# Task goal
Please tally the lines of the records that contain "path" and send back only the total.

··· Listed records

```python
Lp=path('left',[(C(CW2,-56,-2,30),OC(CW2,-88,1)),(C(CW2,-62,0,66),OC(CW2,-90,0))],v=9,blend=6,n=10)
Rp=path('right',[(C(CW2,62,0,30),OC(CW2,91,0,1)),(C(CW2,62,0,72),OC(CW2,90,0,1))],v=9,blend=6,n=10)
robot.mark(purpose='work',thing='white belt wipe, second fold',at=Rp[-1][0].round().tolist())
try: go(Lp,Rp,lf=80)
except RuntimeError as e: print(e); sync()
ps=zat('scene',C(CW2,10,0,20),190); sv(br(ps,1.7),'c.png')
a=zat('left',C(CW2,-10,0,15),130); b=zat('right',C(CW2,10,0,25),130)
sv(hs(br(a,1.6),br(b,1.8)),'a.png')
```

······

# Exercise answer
2